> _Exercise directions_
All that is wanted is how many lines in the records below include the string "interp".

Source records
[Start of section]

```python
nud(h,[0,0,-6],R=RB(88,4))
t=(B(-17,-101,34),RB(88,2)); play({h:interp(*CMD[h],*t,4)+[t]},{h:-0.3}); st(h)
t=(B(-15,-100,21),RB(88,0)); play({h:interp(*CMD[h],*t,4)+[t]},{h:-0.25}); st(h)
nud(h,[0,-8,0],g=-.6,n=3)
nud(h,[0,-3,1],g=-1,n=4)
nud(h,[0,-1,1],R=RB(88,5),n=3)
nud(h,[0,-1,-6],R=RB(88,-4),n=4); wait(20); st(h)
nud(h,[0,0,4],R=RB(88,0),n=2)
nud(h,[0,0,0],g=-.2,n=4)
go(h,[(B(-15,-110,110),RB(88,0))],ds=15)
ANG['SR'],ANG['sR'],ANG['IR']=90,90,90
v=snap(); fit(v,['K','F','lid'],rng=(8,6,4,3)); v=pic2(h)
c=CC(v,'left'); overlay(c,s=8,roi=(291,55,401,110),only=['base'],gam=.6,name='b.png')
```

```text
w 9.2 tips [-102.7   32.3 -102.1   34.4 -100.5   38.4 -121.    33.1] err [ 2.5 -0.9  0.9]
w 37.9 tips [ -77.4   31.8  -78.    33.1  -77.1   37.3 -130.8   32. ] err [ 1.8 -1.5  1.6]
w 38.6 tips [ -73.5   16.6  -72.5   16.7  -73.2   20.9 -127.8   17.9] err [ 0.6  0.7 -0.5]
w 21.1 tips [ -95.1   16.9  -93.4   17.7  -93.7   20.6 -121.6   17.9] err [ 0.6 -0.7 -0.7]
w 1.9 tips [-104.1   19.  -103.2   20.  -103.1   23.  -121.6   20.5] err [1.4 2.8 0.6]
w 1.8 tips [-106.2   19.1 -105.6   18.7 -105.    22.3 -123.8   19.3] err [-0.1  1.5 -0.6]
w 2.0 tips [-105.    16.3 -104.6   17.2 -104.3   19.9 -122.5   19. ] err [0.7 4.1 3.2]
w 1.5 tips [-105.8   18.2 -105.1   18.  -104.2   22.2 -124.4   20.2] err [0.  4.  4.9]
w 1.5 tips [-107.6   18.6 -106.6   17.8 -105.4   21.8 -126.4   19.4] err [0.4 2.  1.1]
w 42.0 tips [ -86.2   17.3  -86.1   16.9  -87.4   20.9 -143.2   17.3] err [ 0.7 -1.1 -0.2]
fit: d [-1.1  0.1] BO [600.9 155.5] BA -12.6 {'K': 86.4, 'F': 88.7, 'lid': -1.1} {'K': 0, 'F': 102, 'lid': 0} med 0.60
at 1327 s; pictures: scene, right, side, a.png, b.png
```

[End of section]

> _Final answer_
2